Horry County does not provide daily curbside pickup, however, after a major debris generating hurricane, the County may consider curbside pickup of residential debris. Should curbside pickup be initiated, the above graphic illustrates the proper way in which to sort debris.

After a hurricane. residents can remove storm related debris themselves by taking it to any of the Horry County Solid Waste Authority's Recycling Convenience Centers.

Residents who live within the limits of an incorporated municipality (such as Myrtle Beach), should contact their local Public Works Department for debris removal procedures.

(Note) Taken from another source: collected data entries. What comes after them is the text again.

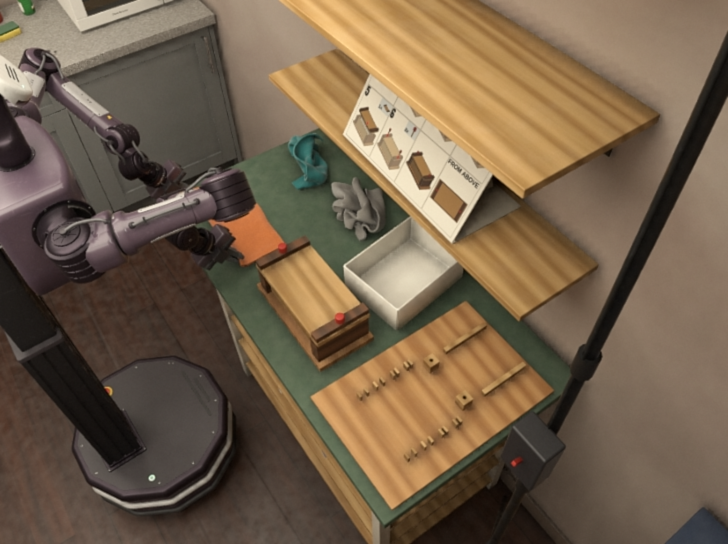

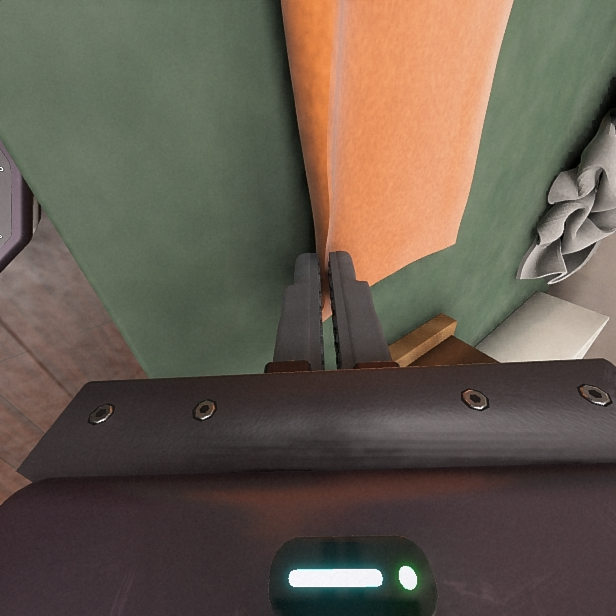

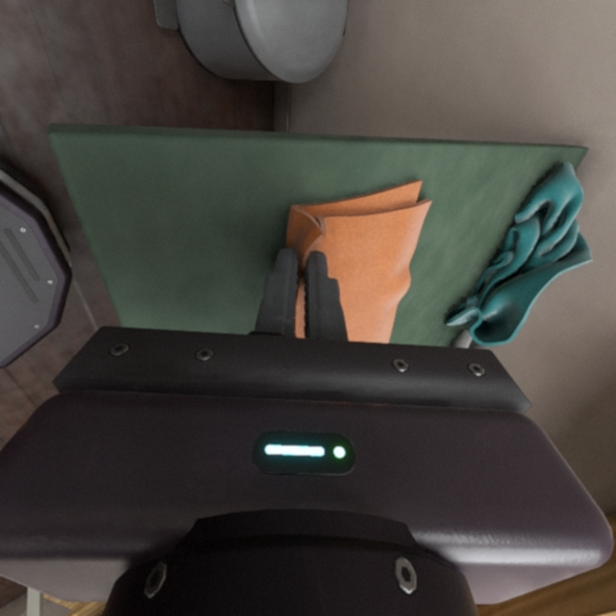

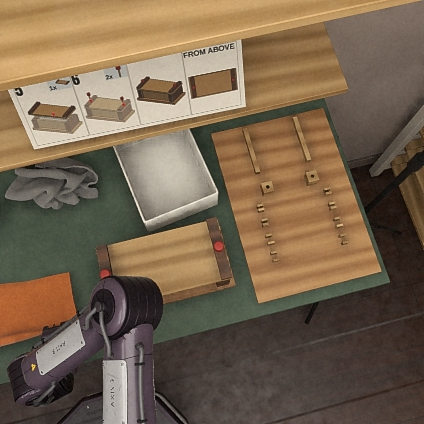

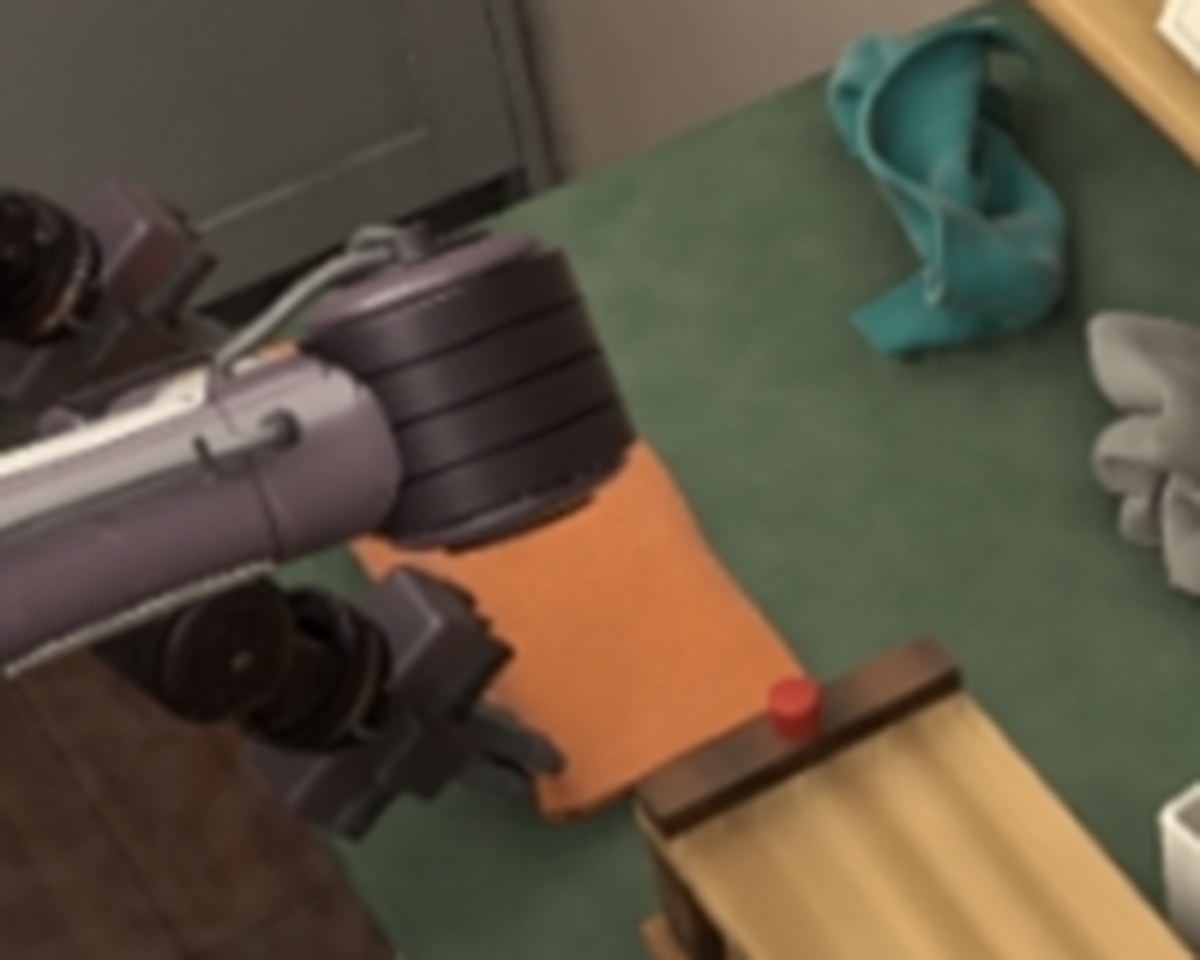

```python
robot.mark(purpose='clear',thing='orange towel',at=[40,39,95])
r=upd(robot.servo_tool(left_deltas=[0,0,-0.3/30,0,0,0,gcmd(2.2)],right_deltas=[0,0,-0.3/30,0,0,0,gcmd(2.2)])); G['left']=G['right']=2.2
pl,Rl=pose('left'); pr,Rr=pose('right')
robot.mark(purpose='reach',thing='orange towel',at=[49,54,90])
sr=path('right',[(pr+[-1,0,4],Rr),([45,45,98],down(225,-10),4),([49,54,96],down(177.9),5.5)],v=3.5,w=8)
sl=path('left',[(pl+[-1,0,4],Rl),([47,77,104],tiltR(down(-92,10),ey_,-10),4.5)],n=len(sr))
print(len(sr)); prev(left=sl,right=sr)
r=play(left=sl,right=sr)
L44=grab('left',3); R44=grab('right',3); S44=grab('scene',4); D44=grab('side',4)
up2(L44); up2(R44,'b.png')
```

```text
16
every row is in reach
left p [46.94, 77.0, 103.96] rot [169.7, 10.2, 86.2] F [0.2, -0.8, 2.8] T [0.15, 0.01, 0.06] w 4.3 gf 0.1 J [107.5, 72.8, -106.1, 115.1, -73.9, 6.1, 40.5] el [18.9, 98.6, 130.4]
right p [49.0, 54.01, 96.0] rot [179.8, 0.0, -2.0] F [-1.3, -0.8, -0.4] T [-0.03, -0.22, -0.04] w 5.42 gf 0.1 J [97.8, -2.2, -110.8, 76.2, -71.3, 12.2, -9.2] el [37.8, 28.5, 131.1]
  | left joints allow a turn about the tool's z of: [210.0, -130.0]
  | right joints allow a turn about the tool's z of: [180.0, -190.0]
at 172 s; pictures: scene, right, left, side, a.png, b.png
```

For recycling center locations or more Information, please contact the Horry County Solid Waste Authority at 843-347-1651 or their website at

Business Tips

Our community's economic capability after a disaster relies heavily upon how quickly area businesses can reopen. Here are some tips to help you plan:

  1. Assess your risk internally and externally
  2. Know your operations
  3. Know your IT capabilities and back up your data
  4. Prepare your supply chain
  5. Prepare your employees
  6. Create a crisis communications plan
  7. Assemble emergency supplies
  8. Identify an alternate location
  9. Know your insurance coverage and finances
  10. Test your plan

Safety after a hurricane

Below are tips for staying safe after turning home, from the Horry County EMD:

Do not touch fallen or low-hanging electrical wires:

  • Avoid puddles with wires in or near them
  • Do not touch trees, cars or other objects in contact with power lines
  • Be especially cautious in the dark

Avoid flooded areas:

  • Low lying areas, canals, ditches and streams
  • Do not attempt to drive in flooded areas - the depth of the water and the condition of the road is not always obvious
  • Moving water is especially dangerous
  • Be especially cautious at night when it is harder to recognize flood dangers

Do not operate charcoal grills, propane camping stoves or generators indoors

Do not confront looters and persons with guns and other weapons – call the appropriate authorities

If you discover bodies - do not touch or move them - call the appropriate authorities

Wash your hands often using clean water and soap

Check your home

More tips from the Horry County EMD on what to do when you return home:

  • Look for cracks in roof, foundation, walls, etc.
  • Check for loose or slippery boards
  • Thoroughly check for broken gas lines before turning on gas service
  • Thoroughly check for broken or exposed electrical wiring before switching on electrical service
  • Check with professional heating/AC company before switching on central air conditioning. Flood water (especially salt water) is corrosive to the compressor/heat pump (outside unit).
  • Contact your home owners insurance agent - take pictures for insurance purposes
  • Throw out moldy items that are porous (rotten wood, carpet padding, fabric furniture, etc)

Water safety

This information comes from the Horry County EMD:

Drinking water:

  • Boil and purify water thoroughly if you suspect it may be contaminated
  • Check with local authorities before using tap water
  • Use bottled water if possible

Help after a hurricane

These tips also from the Horry County EMD:

Emotional recovery (physical and emotional) is very important:

  • Shock, fear and disbelief are frequent emotions right after a disaster
  • Anger, moodiness, and depression are normal reactions in the days, weeks and months after a disaster
  • Children are especially vulnerable to emotional reactions
  • Seek assistance from family, friends and professionals

Contact professional contractors for repairing homes – check references (not everyone offering repair services is qualified or licensed)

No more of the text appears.